McConnell denies request to vote on Mueller protection bill
A bipartisan effort in the Senate to speed up a vote on legislation to protect Robert Mueller from being fired failed Wednesday. The legislation, called The Special Counsel Independence and Integrity Act, was approved by the Senate Judiciary Committee in April and awaits a vote in the full Senate.
Sens. Jeff Flake, R-Ariz., and Chris Coons, D-Del. asked for unanimous consent for the bill to go to a vote, but the request was denied by Senate Majority Leader Mitch McConnell, R-Ky.

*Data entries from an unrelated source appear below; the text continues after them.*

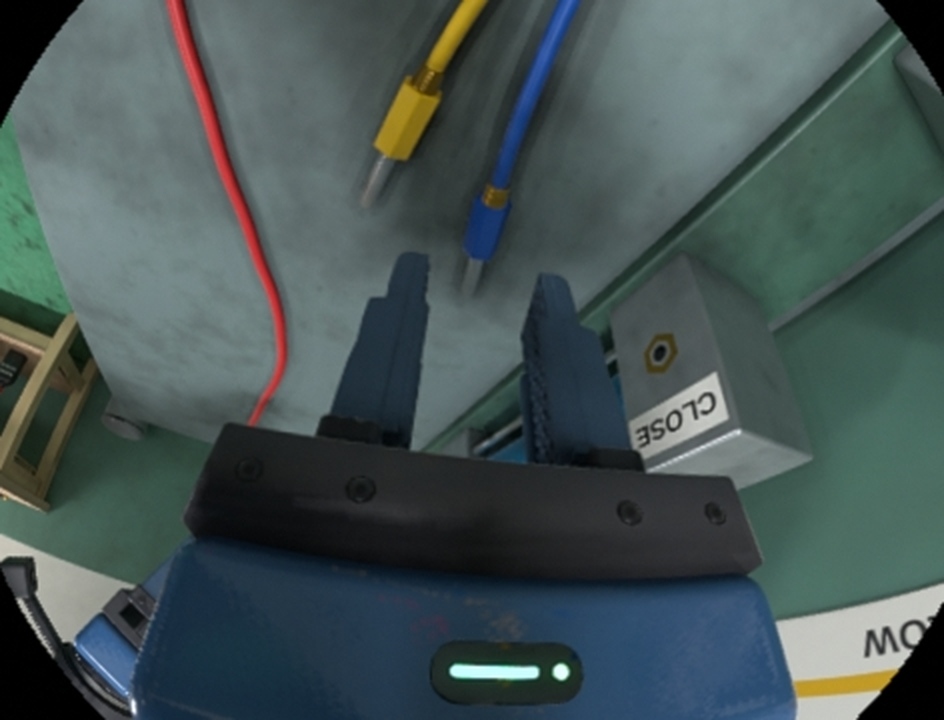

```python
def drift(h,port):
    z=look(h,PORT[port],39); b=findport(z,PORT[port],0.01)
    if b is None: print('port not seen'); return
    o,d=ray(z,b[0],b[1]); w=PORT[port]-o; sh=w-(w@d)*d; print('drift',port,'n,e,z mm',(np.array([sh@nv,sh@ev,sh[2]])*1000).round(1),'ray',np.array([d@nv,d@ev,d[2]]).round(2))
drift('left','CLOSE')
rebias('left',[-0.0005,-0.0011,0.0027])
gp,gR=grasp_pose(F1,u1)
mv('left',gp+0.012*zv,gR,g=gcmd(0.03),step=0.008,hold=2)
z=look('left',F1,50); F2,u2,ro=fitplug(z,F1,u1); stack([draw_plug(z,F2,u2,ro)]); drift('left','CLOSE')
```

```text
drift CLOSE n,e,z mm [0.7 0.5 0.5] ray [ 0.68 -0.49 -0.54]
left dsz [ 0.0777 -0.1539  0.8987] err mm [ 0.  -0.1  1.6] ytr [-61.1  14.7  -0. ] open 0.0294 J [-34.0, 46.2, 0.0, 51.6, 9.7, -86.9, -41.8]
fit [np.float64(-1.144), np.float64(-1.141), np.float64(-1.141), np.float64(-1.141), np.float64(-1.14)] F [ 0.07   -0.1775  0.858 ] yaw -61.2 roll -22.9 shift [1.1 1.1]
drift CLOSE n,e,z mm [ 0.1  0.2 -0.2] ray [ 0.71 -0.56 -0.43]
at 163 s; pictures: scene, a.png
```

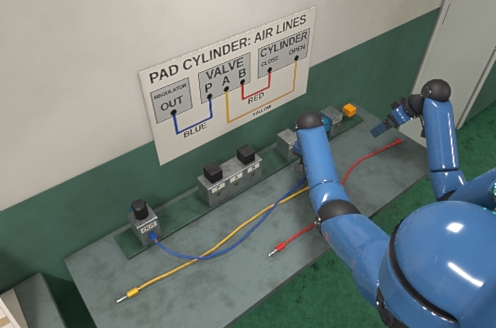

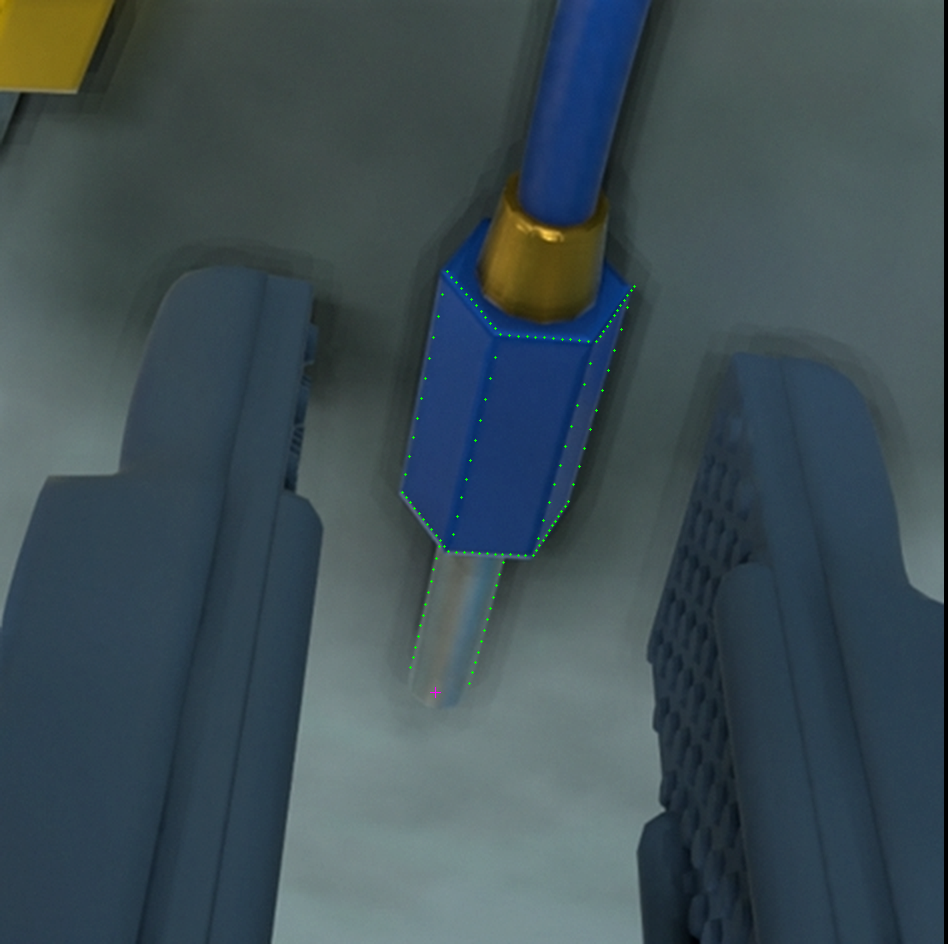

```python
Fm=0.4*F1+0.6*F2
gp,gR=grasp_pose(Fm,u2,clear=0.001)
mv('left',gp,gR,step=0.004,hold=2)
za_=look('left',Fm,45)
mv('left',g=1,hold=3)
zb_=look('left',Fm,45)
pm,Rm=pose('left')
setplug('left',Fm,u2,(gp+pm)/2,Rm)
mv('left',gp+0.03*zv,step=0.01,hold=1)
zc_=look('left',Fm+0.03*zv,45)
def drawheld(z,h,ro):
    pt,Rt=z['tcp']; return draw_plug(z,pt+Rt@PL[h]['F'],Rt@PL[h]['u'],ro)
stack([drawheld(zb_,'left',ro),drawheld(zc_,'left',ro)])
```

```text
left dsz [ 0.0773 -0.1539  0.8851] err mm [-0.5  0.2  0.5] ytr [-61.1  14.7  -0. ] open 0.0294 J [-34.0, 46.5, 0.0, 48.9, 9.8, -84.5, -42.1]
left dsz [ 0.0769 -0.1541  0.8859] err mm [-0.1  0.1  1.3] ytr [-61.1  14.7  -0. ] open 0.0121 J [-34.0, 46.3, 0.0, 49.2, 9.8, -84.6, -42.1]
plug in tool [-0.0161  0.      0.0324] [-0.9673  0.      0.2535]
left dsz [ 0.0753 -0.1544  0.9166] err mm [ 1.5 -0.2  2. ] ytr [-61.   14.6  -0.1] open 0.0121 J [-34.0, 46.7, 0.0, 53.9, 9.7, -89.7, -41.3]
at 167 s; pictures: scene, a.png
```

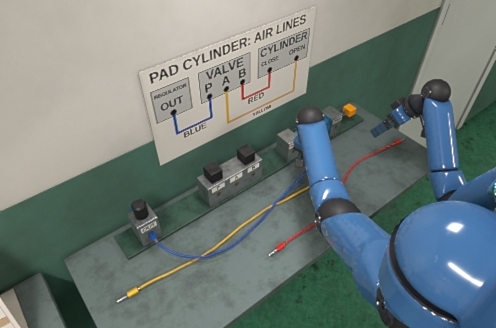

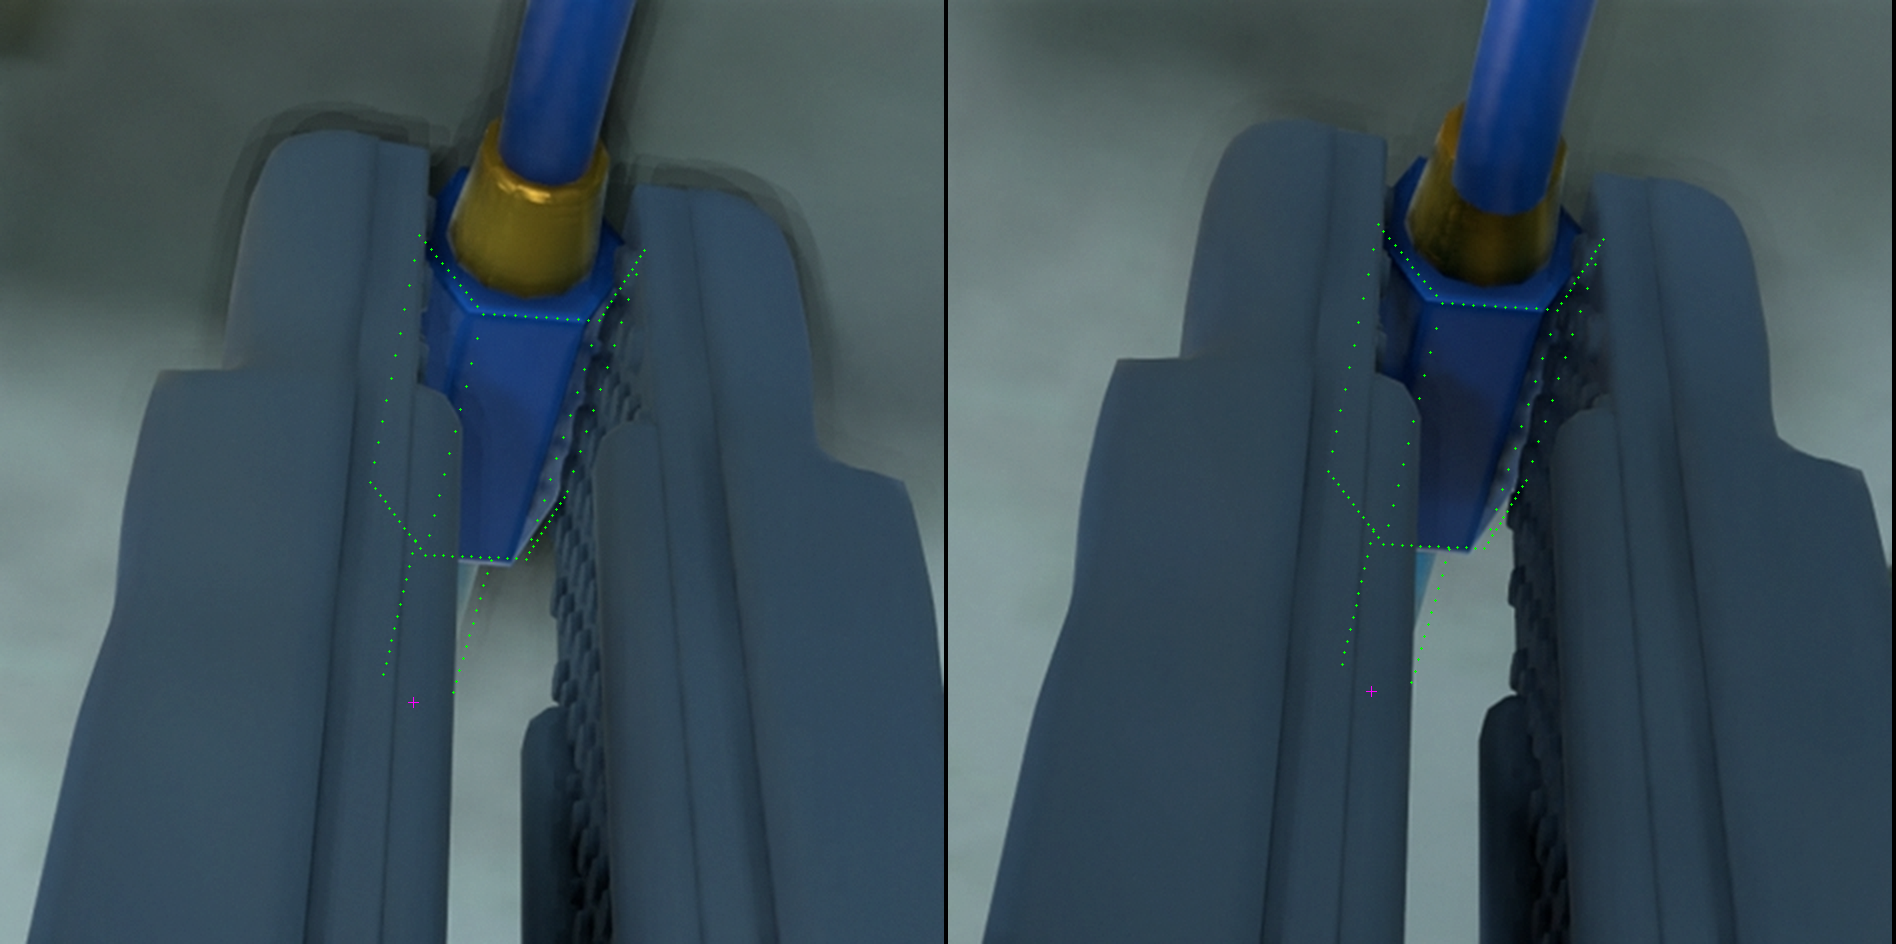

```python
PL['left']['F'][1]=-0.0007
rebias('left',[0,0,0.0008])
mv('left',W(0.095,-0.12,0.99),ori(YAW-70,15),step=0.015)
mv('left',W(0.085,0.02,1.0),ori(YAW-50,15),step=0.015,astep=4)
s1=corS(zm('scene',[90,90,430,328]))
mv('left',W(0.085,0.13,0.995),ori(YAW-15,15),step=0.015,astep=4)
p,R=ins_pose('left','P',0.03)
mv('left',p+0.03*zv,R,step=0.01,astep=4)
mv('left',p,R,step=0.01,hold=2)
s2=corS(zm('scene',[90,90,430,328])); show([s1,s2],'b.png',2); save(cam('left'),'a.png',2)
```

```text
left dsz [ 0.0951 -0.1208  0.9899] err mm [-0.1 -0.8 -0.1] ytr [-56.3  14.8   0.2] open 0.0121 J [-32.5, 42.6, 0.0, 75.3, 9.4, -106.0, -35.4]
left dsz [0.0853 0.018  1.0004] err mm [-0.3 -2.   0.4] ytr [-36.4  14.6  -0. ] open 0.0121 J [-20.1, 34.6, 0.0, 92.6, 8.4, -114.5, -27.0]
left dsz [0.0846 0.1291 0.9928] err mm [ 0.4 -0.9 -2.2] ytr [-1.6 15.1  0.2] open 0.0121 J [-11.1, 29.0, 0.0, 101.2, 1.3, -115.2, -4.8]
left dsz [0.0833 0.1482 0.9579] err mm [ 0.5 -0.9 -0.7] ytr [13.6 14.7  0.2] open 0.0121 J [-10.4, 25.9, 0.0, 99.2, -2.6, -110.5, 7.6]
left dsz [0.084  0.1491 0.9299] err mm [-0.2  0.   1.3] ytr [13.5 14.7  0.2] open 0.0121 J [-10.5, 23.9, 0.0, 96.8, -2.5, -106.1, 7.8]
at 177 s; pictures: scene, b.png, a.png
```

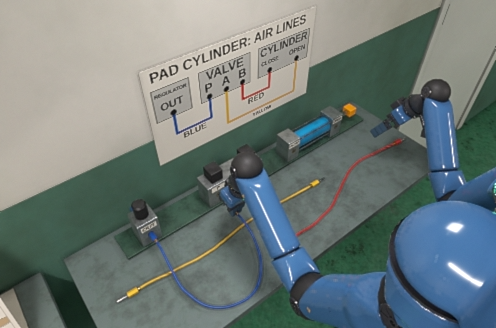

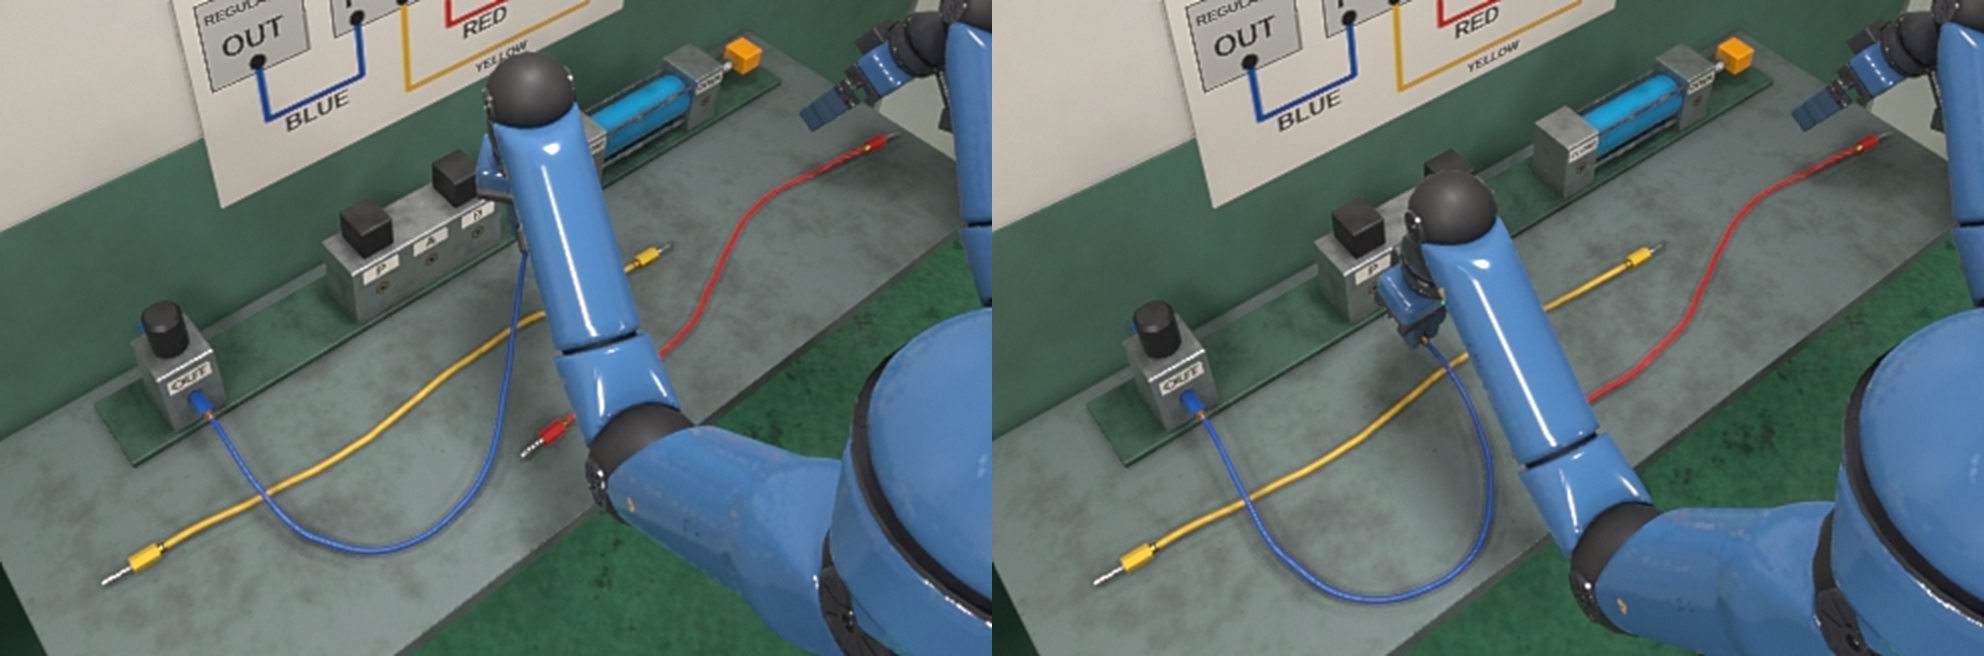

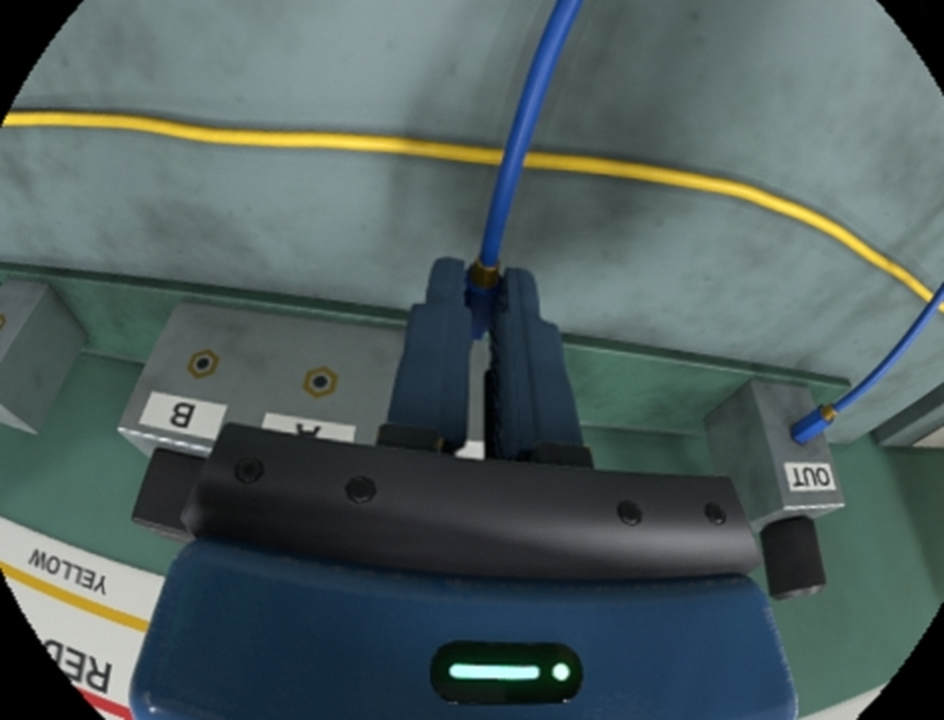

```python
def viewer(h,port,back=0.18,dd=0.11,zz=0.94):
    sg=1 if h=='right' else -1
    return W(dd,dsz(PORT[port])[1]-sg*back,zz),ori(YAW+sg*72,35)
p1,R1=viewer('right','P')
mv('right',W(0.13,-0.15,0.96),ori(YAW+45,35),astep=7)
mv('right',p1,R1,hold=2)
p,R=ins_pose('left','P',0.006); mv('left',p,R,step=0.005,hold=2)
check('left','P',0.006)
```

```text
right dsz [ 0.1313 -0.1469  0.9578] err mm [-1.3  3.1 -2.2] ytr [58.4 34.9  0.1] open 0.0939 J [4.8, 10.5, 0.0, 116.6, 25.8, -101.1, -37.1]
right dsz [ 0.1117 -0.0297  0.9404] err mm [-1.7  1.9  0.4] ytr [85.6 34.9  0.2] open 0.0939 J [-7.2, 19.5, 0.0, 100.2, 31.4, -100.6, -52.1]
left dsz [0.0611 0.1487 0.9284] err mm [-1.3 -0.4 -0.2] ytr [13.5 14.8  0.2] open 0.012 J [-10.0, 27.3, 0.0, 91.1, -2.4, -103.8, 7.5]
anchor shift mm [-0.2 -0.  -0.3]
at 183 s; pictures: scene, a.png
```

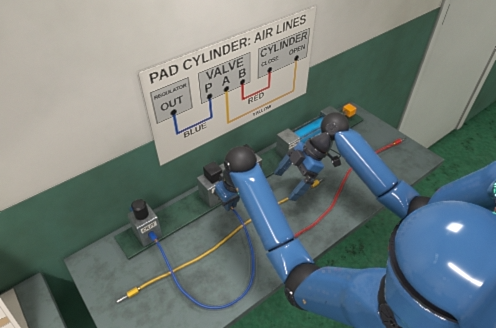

McConnell had earlier told reporters that day, “I don’t think any legislation is necessary,” adding, “We know how the president feels about the Mueller investigation, but he’s never said he wants to shut it down.” McConnell did say he hoped the investigation would continue and that the findings be released; he just did not see the need to include such a provision in an official act of Congress.
After the bill failed to go to a vote Wednesday, Sen. Flake sided with the Democrats and said he would halt all of President Donald Trump’s judicial nominees until legislation is passed to protect the Mueller probe.
However, Republicans control the Senate firmly enough that the dwindling support of one Republican senator will not affect any of President Trump’s nominees if votes continue along Party lines.
Democrats had been making a push to speed up the legislation this week, following the resignation of Attorney General Jeff Sessions and his replacement by Acting Attorney General Matthew Whitaker, who has criticized Mueller and the Russia probe.
“The appointment of Mr. Whitaker should concern every American – Democrat, Republican, liberal, conservative – who believes in rule of law and justice,” Senate Minority Leader Chuck Schumer said Sunday on CNN. “He has already prejudged the Mueller situation. If he stays there, he will create a constitutional crisis by inhibiting Mueller or firing Mueller, so Congress has to act.”